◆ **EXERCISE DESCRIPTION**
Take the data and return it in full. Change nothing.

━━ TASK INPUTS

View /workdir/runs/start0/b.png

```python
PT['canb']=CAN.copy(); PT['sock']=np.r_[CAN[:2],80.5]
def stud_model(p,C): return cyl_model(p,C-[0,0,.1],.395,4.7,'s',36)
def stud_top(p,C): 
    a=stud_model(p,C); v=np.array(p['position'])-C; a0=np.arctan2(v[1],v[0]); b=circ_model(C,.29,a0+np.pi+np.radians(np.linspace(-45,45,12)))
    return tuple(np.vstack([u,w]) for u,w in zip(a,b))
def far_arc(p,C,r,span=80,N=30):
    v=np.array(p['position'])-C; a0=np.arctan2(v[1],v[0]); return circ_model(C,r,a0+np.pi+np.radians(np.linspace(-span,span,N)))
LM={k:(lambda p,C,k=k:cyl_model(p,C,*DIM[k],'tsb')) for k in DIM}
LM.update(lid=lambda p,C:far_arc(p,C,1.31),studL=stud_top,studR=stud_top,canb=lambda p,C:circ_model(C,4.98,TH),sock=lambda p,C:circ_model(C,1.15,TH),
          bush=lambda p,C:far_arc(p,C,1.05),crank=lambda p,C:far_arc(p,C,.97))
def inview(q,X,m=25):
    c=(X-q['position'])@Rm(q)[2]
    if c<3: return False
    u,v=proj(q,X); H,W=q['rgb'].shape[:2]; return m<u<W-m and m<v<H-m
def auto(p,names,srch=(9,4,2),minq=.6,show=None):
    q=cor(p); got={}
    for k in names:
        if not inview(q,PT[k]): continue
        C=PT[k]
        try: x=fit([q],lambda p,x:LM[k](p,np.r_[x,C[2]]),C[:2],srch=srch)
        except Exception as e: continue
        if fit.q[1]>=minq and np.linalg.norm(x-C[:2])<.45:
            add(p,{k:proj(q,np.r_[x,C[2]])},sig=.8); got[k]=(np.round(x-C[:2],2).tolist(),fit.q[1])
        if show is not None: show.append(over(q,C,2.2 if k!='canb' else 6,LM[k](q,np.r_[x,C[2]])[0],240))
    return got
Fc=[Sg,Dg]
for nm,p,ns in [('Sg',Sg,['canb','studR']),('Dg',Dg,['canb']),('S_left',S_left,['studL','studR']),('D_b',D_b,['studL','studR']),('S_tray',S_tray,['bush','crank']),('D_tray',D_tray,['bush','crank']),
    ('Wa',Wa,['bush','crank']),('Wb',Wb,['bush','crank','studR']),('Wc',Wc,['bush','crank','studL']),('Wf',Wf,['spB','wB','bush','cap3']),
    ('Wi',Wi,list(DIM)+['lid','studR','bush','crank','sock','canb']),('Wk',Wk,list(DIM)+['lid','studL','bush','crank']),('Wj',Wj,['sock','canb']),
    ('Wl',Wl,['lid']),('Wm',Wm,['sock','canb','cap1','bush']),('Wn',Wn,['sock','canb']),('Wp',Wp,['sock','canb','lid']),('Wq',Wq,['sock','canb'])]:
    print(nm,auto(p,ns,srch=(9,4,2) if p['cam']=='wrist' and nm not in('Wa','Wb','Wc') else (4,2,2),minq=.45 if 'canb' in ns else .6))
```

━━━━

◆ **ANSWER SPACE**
View /workdir/runs/start0/b.png

```python
PT['canb']=CAN.copy(); PT['sock']=np.r_[CAN[:2],80.5]
def stud_model(p,C): return cyl_model(p,C-[0,0,.1],.395,4.7,'s',36)
def stud_top(p,C): 
    a=stud_model(p,C); v=np.array(p['position'])-C; a0=np.arctan2(v[1],v[0]); b=circ_model(C,.29,a0+np.pi+np.radians(np.linspace(-45,45,12)))
    return tuple(np.vstack([u,w]) for u,w in zip(a,b))
def far_arc(p,C,r,span=80,N=30):
    v=np.array(p['position'])-C; a0=np.arctan2(v[1],v[0]); return circ_model(C,r,a0+np.pi+np.radians(np.linspace(-span,span,N)))
LM={k:(lambda p,C,k=k:cyl_model(p,C,*DIM[k],'tsb')) for k in DIM}
LM.update(lid=lambda p,C:far_arc(p,C,1.31),studL=stud_top,studR=stud_top,canb=lambda p,C:circ_model(C,4.98,TH),sock=lambda p,C:circ_model(C,1.15,TH),
          bush=lambda p,C:far_arc(p,C,1.05),crank=lambda p,C:far_arc(p,C,.97))
def inview(q,X,m=25):
    c=(X-q['position'])@Rm(q)[2]
    if c<3: return False
    u,v=proj(q,X); H,W=q['rgb'].shape[:2]; return m<u<W-m and m<v<H-m
def auto(p,names,srch=(9,4,2),minq=.6,show=None):
    q=cor(p); got={}
    for k in names:
        if not inview(q,PT[k]): continue
        C=PT[k]
        try: x=fit([q],lambda p,x:LM[k](p,np.r_[x,C[2]]),C[:2],srch=srch)
        except Exception as e: continue
        if fit.q[1]>=minq and np.linalg.norm(x-C[:2])<.45:
            add(p,{k:proj(q,np.r_[x,C[2]])},sig=.8); got[k]=(np.round(x-C[:2],2).tolist(),fit.q[1])
        if show is not None: show.append(over(q,C,2.2 if k!='canb' else 6,LM[k](q,np.r_[x,C[2]])[0],240))
    return got
Fc=[Sg,Dg]
for nm,p,ns in [('Sg',Sg,['canb','studR']),('Dg',Dg,['canb']),('S_left',S_left,['studL','studR']),('D_b',D_b,['studL','studR']),('S_tray',S_tray,['bush','crank']),('D_tray',D_tray,['bush','crank']),
    ('Wa',Wa,['bush','crank']),('Wb',Wb,['bush','crank','studR']),('Wc',Wc,['bush','crank','studL']),('Wf',Wf,['spB','wB','bush','cap3']),
    ('Wi',Wi,list(DIM)+['lid','studR','bush','crank','sock','canb']),('Wk',Wk,list(DIM)+['lid','studL','bush','crank']),('Wj',Wj,['sock','canb']),
    ('Wl',Wl,['lid']),('Wm',Wm,['sock','canb','cap1','bush']),('Wn',Wn,['sock','canb']),('Wp',Wp,['sock','canb','lid']),('Wq',Wq,['sock','canb'])]:
    print(nm,auto(p,ns,srch=(9,4,2) if p['cam']=='wrist' and nm not in('Wa','Wb','Wc') else (4,2,2),minq=.45 if 'canb' in ns else .6))
```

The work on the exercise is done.